上智大学では、政治学を専門とする国際教養学部の伊藤毅教授と共に、2023年度から「Meaningful Life」という科目を担当しています。授業の一環として、学生は北鵜島に滞在し、村での生活に基づく作品制作に取り組むほか、地域の環境・文化・農業を調査するのです。北鵜島の人や自然との触れ合いを通じて、気候変動などの差し迫った課題を理解する手がかりを見つけ、学生が自分の人生観を見直すきっかけになればと期待しています。一般的に多くの学生は、豊かな暮らしに至る道として、大企業への就職や物質的な利益を優先しがちです。佐渡島での体験を経て、彼らがこうした価値観を問い直すことを願っています。

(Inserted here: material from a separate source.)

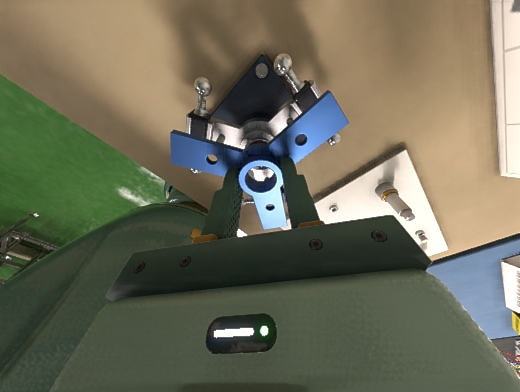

私は今も映画製作に興味を持ち、佐渡島に関する映画をさらに数本撮りたいと考えています。共同作業による創作活動は、学生の好奇心や注意力、共感力を養う上でも役立ちます。他者を理解し共感する力は、動物やその他の生き物への理解にもつながるはずです。作家や映画製作者など、芸術家たちはストーリーテリングを通じて人々の共感を育みますが、私は学生たちにも、想像力に富んだ映画製作を通して、お互いや世界とのつながりを実感し、その結びつきを深めていってほしいと思っています。

この一冊

『The Man Who Mistook His Wife for a Hat and Other Clinical Tales』(邦題:妻を帽子とまちがえた男)
(Oliver Sacks/著 Vintage)

この本は私の人生観を大きく変えました。高名な脳神経科医オリバー・サックスの著書で、さまざまな脳障害や神経疾患を抱える患者たちのエピソードから構成されています。文学作品とも科学文献とも取れ、共感やストーリーテリングの事例研究でもあります。著者の患者に対する関心や配慮に惹きつけられると同時に、新たな世界観が切り拓かれ、私たちの精神の限界と可能性について考えさせられる一冊です。

ジョン・ウィリアムズ

  • 外国語学部英語学科
    教授

英国ウェールズ出身。ケンブリッジ大学でフランス文学とドイツ文学を学び、1988年に来日。10年間名古屋に在住し短編映画やドキュメンタリー映画を製作したのち、最初の長編映画「いちばん美しい夏」を発表。以来、脚本家、映画監督、プロデューサーとして長編作品を多数手がける。さらに企画開発、共同製作、プロデューサー育成など、日本映画界の多分野で活躍。2001年より上智大学に勤務。